Une peinture de la série KKK (Kin Killin Kin / frères tuant leurs frères) de James Pate où il comparaît les capuches de jeunes criminels noirs à celle du Ku Klux Klan étaient-elles prémonitoires pour l’Oklahoma?
Cette loi serait-elle alors une attaque déguisée contre la communauté noire? Certains habitants de l’Oklahoma interrogés par la chaîne de télévision KFOR pensent qu’elle pourrait causer des tensions dans celle-ci et pousser la police à s’attaquer à des Noirs portant des sweats à capuche. Mais au vu de l’affaire Trayvon Martin apparemment tué par George Zimmerman en raison de son port de sweat à capuche, ne pourrait-on pas penser que le respect de cette loi pourrait contribuer à chasser les stéréotypes associés aux Noirs et leur supposée participation aux crimes?
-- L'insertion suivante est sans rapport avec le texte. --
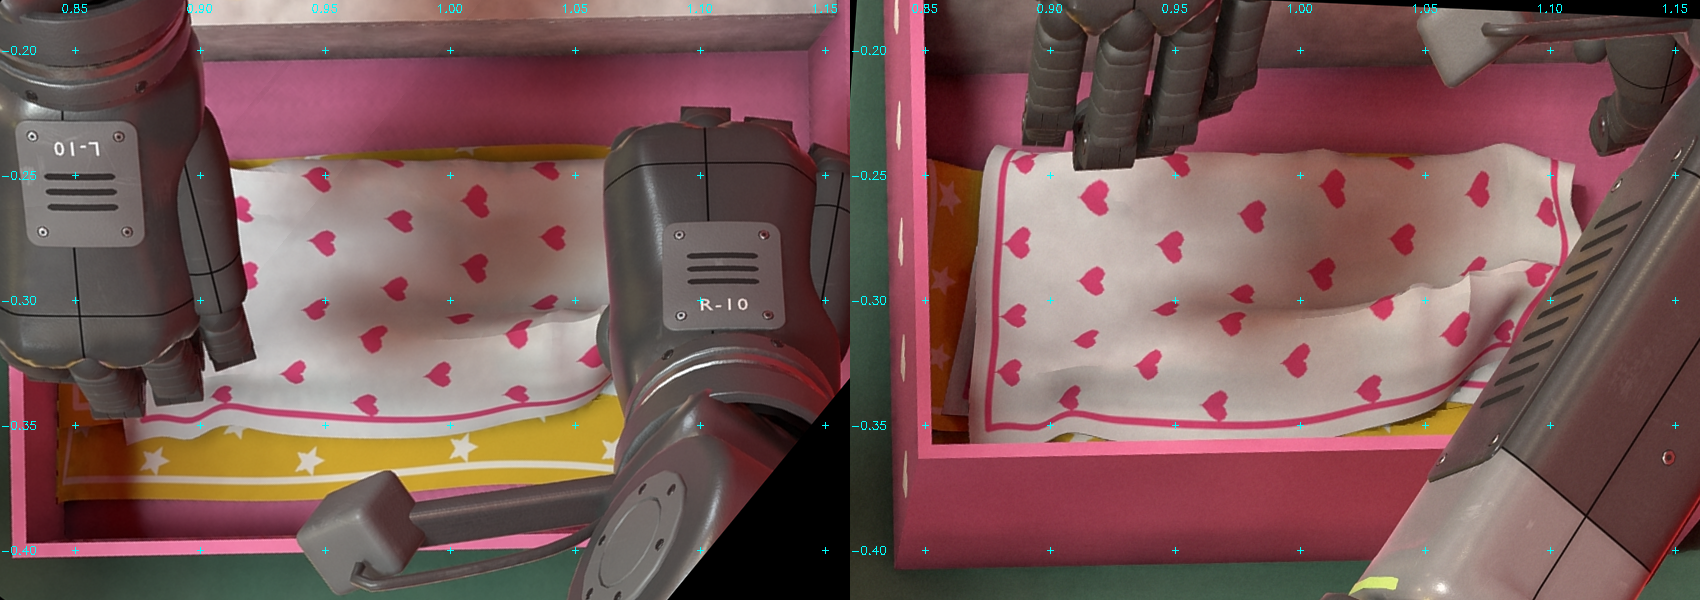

A notre avis, ce n’est pas le cas. Interdire le port d’une capuche n’enlèvera pas la pauvreté, l’isolement social, le désoeuvrement, le manque d’éducation et toutes les conditions qui créent la délinquance. Le stéréotype et la crainte associés à la violence des Noirs se déplacera alors de manière plus dangereuse sur des caractéristiques encore plus générales comme la couleur de peau.
Comparez avec:
Une mesure peu crédible à l’échelle nationale
C’est pour une situation quelque peu similaire qu’avait opté la direction de la NBA en 2005, bannissant le port de toute tenue ‘urbaine’ pour les joueurs de la NBA en apparition officielle avec leur équipe. Si cette mesure avait été respectée et avait contribué au frein d’attitudes ‘gangsta’ chez les joueurs du championnat, on est certes dans une situation similaire, mais clairement pas identique.
Le jeune désoeuvré base souvent son attitude rebelle par opposition et par défi à la loi, n’en craignant généralement pas les conséquences. Le joueur NBA, lui, ne risquerait pas son salaire et ses contrats publicitaires pour une affaire de garde-robe. En outre, le salaire du basketteur pro lui permettra sans doute de remplacer tous les sweats à capuche de sa garde robe par des cols roulés et des parapluies, ce qui ne sera probablement pas le cas des plus de 610000 habitants de l’Oklahoma qui en 2010 vivaient en dessous du seuil de pauvreté.
On conclura que la généralisation de cette loi dans les autres états du pays nous paraît d’autant moins crédible qu’elle entraînerait nécessairement de grosses pertes financières pour des marques de streetwear dont le ‘hoodie’ est devenu une pièce incontournable des collections. Même si la loi proposée en Oklahoma n’interdit pas les vêtements à capuches en eux-mêmes mais le port de capuches sur la tête, on peut penser qu’elle générera effectivement des pertes que ces lobbies que constituent les marques de streetwear et autres équipementiers sportifs pourraient difficilement laisser passer.